20x engineers are great at managing their clients or their own managers. They are more likely to understand the potentially non-obvious problems that their clients / bosses face, and offer solutions accordingly. Oftentimes, this will result in huge productivity gains for their peers, as they didn’t have to go through a lot of misunderstandings thanks to the insight of the 20x engineer.
20x engineers understand that any project (whether it’s an entire startup or inside a big company) is a marathon, and not a sprint. This means that they try to send their teammates home at the end of the day. 20x engineers tend to have interests outside of programming, to set a good example to less experienced engineers that they should keep a decent balance.

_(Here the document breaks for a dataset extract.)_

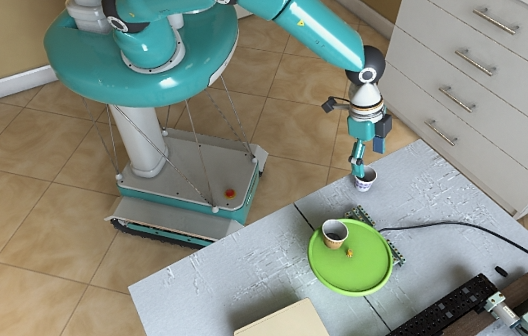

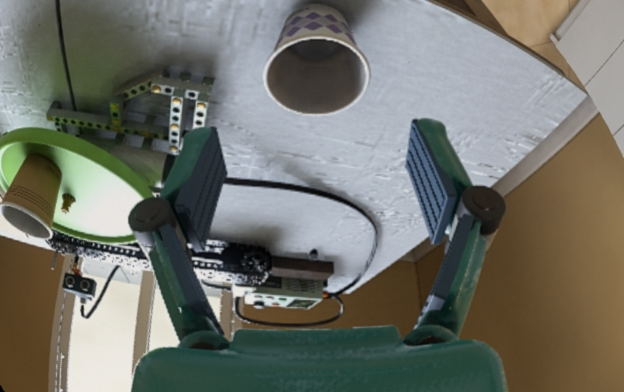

20x engineers watch how people use their software, figure out what frustrates them, and then work to eliminate their frustration. They don’t make assumptions about what people want from their software. They will try to understand their customers and their usage. They will be involved in product discussions and will challenge the product team, actually helping it, as well.
20x engineers can understand the more significant factors at play in software development, such as unique client needs, UI/UX design, budgeting, and more. This ensures they can make the right decisions at every step. They might also study the business domain they are working in, so they can express domain concepts clearly in code and connect them together to solve meaningful problems.
This is my list. The overall difference between a 10x and a 20x engineer is not linked to hard skills, as you can see — at least in my mind. It’s their impact on their technical team and product team that matters. We all work in an organization made of people, so let’s keep in mind that organizations are only as good as their people. We tend to forget that.
Let me know what you think! Would love to hear your thoughts about it.